Offenbar gehört Christian Wulff zu jener
Politiker-Sorte, die Probleme mit der Bodenhaftung haben. Ein
günstiger Privatkredite, von einem Unternehmerhaushalt gönnerhaft
genehmigt? Kein Problem. Ein fast geschenkter Bankkredit? Normal.
Ferien in Villen von Wirtschaftsgrößen? Man gönnt sich ja sonst
nichts. Im Flieger ein kostenloser Wechsel von der Holz- in die
Luxusklasse? Kann jedem mal passieren. Als VIP sowieso, scheint
Wulffs Gefühlslage zu sein.
Der Otto-Normal-Bürger staunt – vor allem im Hinblick auf eigene
Erfahrungen. Die Sparkasse langt beim Kredit kräftig zu, Freunde
haben selber kein Geld. Beim Ferienflug kann es einen schon auf den
Notsitz verschlagen. Man lebt trotzdem. Deshalb stellt sich in der
Affäre Wulff auch nicht die Neidfrage. Es geht um etwas anderes, um
Abgehobenheit.
Wulff hat es geschafft, sich vom größten Teil der Deutschen zu
entfernen. Der Versuchung erlag er bereits als niedersächsischer
Ministerpräsident. Wulff verdrängte wohl, dass er Vertreter aller
Bürger sein sollte und nicht nur Landeschef für eine Reichenclique.
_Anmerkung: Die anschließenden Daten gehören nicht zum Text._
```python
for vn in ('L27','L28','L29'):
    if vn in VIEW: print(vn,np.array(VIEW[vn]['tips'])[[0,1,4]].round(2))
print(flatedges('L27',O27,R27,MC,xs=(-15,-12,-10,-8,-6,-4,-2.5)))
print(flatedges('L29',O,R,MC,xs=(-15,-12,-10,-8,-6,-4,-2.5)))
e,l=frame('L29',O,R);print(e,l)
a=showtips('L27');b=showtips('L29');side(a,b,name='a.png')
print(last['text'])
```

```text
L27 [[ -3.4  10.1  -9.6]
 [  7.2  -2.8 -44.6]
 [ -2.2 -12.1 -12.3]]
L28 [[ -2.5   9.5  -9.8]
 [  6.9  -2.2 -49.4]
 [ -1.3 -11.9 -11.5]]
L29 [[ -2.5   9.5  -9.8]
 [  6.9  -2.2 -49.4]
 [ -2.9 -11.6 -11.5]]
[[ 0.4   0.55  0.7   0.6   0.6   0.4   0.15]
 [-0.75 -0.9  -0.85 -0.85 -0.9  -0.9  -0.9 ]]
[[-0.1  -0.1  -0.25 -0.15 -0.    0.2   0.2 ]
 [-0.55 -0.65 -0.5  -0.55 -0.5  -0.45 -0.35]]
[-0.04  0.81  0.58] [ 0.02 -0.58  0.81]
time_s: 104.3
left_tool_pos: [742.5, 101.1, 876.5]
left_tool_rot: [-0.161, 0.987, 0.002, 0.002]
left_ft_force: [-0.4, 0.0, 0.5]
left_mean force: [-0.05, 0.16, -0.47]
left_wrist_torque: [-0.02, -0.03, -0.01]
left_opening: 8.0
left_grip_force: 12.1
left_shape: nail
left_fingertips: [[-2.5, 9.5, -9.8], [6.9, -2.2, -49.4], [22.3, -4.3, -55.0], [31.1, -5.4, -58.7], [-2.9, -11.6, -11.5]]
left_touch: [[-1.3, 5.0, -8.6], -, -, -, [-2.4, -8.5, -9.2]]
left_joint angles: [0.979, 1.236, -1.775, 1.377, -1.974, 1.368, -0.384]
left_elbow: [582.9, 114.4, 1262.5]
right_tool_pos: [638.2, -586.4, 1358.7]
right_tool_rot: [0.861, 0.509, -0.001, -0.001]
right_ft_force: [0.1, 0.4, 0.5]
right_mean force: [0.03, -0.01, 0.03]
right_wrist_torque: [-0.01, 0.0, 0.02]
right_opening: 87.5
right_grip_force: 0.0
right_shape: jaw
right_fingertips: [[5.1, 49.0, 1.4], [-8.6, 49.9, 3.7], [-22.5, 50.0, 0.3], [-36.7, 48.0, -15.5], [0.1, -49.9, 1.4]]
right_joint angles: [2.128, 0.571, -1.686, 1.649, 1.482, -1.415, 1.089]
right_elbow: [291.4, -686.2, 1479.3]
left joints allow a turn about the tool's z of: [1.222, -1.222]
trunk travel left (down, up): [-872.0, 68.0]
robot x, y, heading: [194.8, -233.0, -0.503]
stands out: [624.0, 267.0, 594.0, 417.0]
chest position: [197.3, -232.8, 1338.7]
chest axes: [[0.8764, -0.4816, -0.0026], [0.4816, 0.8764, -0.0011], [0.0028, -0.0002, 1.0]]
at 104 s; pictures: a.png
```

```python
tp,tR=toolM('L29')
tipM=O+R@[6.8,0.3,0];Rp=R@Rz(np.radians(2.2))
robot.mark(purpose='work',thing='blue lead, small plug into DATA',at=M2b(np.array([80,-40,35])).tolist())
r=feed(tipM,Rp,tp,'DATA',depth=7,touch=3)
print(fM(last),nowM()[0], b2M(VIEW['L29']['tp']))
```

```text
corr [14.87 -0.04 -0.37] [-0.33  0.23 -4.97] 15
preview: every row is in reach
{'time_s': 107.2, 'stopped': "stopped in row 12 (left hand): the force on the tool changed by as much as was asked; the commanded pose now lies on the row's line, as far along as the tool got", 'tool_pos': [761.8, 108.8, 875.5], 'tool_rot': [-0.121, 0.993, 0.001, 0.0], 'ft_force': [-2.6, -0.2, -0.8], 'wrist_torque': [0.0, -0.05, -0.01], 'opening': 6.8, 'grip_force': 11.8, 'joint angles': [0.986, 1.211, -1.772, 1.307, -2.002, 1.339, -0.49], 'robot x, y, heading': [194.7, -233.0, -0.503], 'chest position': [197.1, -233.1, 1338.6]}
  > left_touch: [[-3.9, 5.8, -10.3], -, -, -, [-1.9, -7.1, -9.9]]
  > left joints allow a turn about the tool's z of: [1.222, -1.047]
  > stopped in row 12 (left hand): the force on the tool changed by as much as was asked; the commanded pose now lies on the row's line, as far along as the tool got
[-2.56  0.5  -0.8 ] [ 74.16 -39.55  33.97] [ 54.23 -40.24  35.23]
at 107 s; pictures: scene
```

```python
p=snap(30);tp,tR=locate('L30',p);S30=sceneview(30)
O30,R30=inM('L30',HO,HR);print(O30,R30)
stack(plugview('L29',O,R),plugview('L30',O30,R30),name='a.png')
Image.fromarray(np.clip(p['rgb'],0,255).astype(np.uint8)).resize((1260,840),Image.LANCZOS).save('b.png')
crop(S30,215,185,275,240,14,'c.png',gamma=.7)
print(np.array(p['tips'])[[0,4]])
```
Mit solchen Politikertypen können sich viele Menschen immer weniger
identifizieren. Dies macht Wulff und Co. letztlich zu einer Gefahr
für die Demokratie.
Das ungute Gefühl im Zusammenhang mit seiner Person wurde gestern
verstärkt. Seine persönliche Erklärung wäre nur akzeptabel gewesen,
wenn er Konsequenzen gezogen hätte. Aber nein, zwei Wochen nach dem
Aufkommen der Affäre entschuldigt er sich gerade mal für
Irritationen, die durch ihn verursacht worden seien. Wulff erweckt
den Eindruck, als sei alles nur ein Missverständnis, hervorgerufen
durch ungeschickte PR-Arbeit. Und als Bauernopfer geht sein
Pressesprecher. Unverfroren, aber wenig erstaunlich. Immerhin hat er
durch sein früheres Handeln gezeigt, dass ihm die Sensibilität dafür
fehlt, was als hoher Politiker statthaft ist oder nicht. Eigentlich
wäre Wulff jetzt als Präsident fällig. Frei von Amtspflichten könnte
er sich unbefangen mit Unternehmerfreunden abgeben.